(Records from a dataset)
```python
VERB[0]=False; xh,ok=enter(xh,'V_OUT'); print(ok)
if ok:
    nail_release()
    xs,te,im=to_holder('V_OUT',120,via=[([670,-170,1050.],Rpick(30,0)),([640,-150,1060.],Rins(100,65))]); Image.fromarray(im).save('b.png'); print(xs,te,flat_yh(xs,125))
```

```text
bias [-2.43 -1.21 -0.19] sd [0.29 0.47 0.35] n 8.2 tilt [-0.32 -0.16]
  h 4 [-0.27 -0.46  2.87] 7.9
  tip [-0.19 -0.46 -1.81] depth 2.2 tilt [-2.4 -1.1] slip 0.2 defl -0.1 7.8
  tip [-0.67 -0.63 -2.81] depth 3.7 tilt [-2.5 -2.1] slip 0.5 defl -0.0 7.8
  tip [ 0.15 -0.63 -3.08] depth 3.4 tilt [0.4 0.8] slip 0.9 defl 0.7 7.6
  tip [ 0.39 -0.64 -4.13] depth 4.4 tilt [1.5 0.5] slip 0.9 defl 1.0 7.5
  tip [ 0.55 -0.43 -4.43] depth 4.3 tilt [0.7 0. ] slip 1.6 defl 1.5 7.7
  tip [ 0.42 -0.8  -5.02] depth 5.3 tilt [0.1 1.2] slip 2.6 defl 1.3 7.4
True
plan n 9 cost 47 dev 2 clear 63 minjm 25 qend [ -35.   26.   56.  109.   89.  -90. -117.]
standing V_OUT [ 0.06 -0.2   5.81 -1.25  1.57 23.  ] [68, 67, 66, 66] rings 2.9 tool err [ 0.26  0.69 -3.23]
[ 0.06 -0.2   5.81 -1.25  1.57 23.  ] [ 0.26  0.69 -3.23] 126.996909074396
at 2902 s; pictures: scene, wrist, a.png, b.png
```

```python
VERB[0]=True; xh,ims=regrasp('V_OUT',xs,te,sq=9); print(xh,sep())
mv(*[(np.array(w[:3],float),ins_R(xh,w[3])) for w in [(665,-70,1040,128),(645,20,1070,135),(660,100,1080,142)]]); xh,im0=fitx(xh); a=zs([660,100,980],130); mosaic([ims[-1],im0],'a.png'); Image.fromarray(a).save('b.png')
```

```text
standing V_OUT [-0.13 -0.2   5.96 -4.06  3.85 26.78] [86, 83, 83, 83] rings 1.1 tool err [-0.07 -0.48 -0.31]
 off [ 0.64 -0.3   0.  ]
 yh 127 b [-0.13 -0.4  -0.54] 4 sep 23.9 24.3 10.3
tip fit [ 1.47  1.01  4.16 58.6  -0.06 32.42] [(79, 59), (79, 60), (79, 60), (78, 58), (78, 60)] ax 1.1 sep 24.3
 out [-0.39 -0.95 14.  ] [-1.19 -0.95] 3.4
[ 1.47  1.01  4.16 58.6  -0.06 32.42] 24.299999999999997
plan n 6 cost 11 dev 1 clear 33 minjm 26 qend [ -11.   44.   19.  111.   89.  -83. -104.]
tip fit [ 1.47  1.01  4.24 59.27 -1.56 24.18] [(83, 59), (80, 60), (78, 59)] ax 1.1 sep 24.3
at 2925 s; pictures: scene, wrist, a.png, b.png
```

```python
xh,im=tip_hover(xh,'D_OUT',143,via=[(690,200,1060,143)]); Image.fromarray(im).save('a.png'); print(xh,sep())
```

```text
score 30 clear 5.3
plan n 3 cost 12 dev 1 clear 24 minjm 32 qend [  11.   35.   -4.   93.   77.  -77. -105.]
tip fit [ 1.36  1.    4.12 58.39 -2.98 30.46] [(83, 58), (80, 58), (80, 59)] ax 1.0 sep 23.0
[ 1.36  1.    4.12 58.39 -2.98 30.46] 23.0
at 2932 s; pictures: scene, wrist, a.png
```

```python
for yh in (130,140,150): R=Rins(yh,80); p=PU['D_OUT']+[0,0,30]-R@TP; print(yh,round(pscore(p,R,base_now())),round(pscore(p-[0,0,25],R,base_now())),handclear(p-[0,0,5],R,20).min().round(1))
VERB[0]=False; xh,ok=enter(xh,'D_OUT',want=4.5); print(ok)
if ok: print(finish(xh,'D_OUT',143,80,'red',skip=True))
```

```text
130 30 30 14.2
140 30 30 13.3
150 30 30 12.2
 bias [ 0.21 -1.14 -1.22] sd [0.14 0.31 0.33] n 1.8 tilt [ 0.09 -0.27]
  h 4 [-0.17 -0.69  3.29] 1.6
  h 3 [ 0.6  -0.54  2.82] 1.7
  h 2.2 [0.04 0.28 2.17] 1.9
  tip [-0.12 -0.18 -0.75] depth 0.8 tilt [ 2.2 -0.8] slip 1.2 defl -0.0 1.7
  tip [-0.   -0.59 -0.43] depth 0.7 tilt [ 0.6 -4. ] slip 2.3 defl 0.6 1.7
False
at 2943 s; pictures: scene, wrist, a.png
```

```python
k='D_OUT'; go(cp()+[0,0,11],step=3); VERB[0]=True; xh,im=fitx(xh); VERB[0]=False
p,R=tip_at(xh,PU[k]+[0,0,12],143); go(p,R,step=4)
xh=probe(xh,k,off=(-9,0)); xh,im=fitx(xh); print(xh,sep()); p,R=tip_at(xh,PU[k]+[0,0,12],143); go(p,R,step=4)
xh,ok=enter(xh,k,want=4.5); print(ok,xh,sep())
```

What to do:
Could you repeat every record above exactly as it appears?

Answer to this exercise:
```python
VERB[0]=False; xh,ok=enter(xh,'V_OUT'); print(ok)
if ok:
    nail_release()
    xs,te,im=to_holder('V_OUT',120,via=[([670,-170,1050.],Rpick(30,0)),([640,-150,1060.],Rins(100,65))]); Image.fromarray(im).save('b.png'); print(xs,te,flat_yh(xs,125))
```

```text
bias [-2.43 -1.21 -0.19] sd [0.29 0.47 0.35] n 8.2 tilt [-0.32 -0.16]
  h 4 [-0.27 -0.46  2.87] 7.9
  tip [-0.19 -0.46 -1.81] depth 2.2 tilt [-2.4 -1.1] slip 0.2 defl -0.1 7.8
  tip [-0.67 -0.63 -2.81] depth 3.7 tilt [-2.5 -2.1] slip 0.5 defl -0.0 7.8
  tip [ 0.15 -0.63 -3.08] depth 3.4 tilt [0.4 0.8] slip 0.9 defl 0.7 7.6
  tip [ 0.39 -0.64 -4.13] depth 4.4 tilt [1.5 0.5] slip 0.9 defl 1.0 7.5
  tip [ 0.55 -0.43 -4.43] depth 4.3 tilt [0.7 0. ] slip 1.6 defl 1.5 7.7
  tip [ 0.42 -0.8  -5.02] depth 5.3 tilt [0.1 1.2] slip 2.6 defl 1.3 7.4
True
plan n 9 cost 47 dev 2 clear 63 minjm 25 qend [ -35.   26.   56.  109.   89.  -90. -117.]
standing V_OUT [ 0.06 -0.2   5.81 -1.25  1.57 23.  ] [68, 67, 66, 66] rings 2.9 tool err [ 0.26  0.69 -3.23]
[ 0.06 -0.2   5.81 -1.25  1.57 23.  ] [ 0.26  0.69 -3.23] 126.996909074396
at 2902 s; pictures: scene, wrist, a.png, b.png
```

```python
VERB[0]=True; xh,ims=regrasp('V_OUT',xs,te,sq=9); print(xh,sep())
mv(*[(np.array(w[:3],float),ins_R(xh,w[3])) for w in [(665,-70,1040,128),(645,20,1070,135),(660,100,1080,142)]]); xh,im0=fitx(xh); a=zs([660,100,980],130); mosaic([ims[-1],im0],'a.png'); Image.fromarray(a).save('b.png')
```

```text
standing V_OUT [-0.13 -0.2   5.96 -4.06  3.85 26.78] [86, 83, 83, 83] rings 1.1 tool err [-0.07 -0.48 -0.31]
 off [ 0.64 -0.3   0.  ]
 yh 127 b [-0.13 -0.4  -0.54] 4 sep 23.9 24.3 10.3
tip fit [ 1.47  1.01  4.16 58.6  -0.06 32.42] [(79, 59), (79, 60), (79, 60), (78, 58), (78, 60)] ax 1.1 sep 24.3
 out [-0.39 -0.95 14.  ] [-1.19 -0.95] 3.4
[ 1.47  1.01  4.16 58.6  -0.06 32.42] 24.299999999999997
plan n 6 cost 11 dev 1 clear 33 minjm 26 qend [ -11.   44.   19.  111.   89.  -83. -104.]
tip fit [ 1.47  1.01  4.24 59.27 -1.56 24.18] [(83, 59), (80, 60), (78, 59)] ax 1.1 sep 24.3
at 2925 s; pictures: scene, wrist, a.png, b.png
```

```python
xh,im=tip_hover(xh,'D_OUT',143,via=[(690,200,1060,143)]); Image.fromarray(im).save('a.png'); print(xh,sep())
```

```text
score 30 clear 5.3
plan n 3 cost 12 dev 1 clear 24 minjm 32 qend [  11.   35.   -4.   93.   77.  -77. -105.]
tip fit [ 1.36  1.    4.12 58.39 -2.98 30.46] [(83, 58), (80, 58), (80, 59)] ax 1.0 sep 23.0
[ 1.36  1.    4.12 58.39 -2.98 30.46] 23.0
at 2932 s; pictures: scene, wrist, a.png
```

```python
for yh in (130,140,150): R=Rins(yh,80); p=PU['D_OUT']+[0,0,30]-R@TP; print(yh,round(pscore(p,R,base_now())),round(pscore(p-[0,0,25],R,base_now())),handclear(p-[0,0,5],R,20).min().round(1))
VERB[0]=False; xh,ok=enter(xh,'D_OUT',want=4.5); print(ok)
if ok: print(finish(xh,'D_OUT',143,80,'red',skip=True))
```

```text
130 30 30 14.2
140 30 30 13.3
150 30 30 12.2
 bias [ 0.21 -1.14 -1.22] sd [0.14 0.31 0.33] n 1.8 tilt [ 0.09 -0.27]
  h 4 [-0.17 -0.69  3.29] 1.6
  h 3 [ 0.6  -0.54  2.82] 1.7
  h 2.2 [0.04 0.28 2.17] 1.9
  tip [-0.12 -0.18 -0.75] depth 0.8 tilt [ 2.2 -0.8] slip 1.2 defl -0.0 1.7
  tip [-0.   -0.59 -0.43] depth 0.7 tilt [ 0.6 -4. ] slip 2.3 defl 0.6 1.7
False
at 2943 s; pictures: scene, wrist, a.png
```

```python
k='D_OUT'; go(cp()+[0,0,11],step=3); VERB[0]=True; xh,im=fitx(xh); VERB[0]=False
p,R=tip_at(xh,PU[k]+[0,0,12],143); go(p,R,step=4)
xh=probe(xh,k,off=(-9,0)); xh,im=fitx(xh); print(xh,sep()); p,R=tip_at(xh,PU[k]+[0,0,12],143); go(p,R,step=4)
xh,ok=enter(xh,k,want=4.5); print(ok,xh,sep())
```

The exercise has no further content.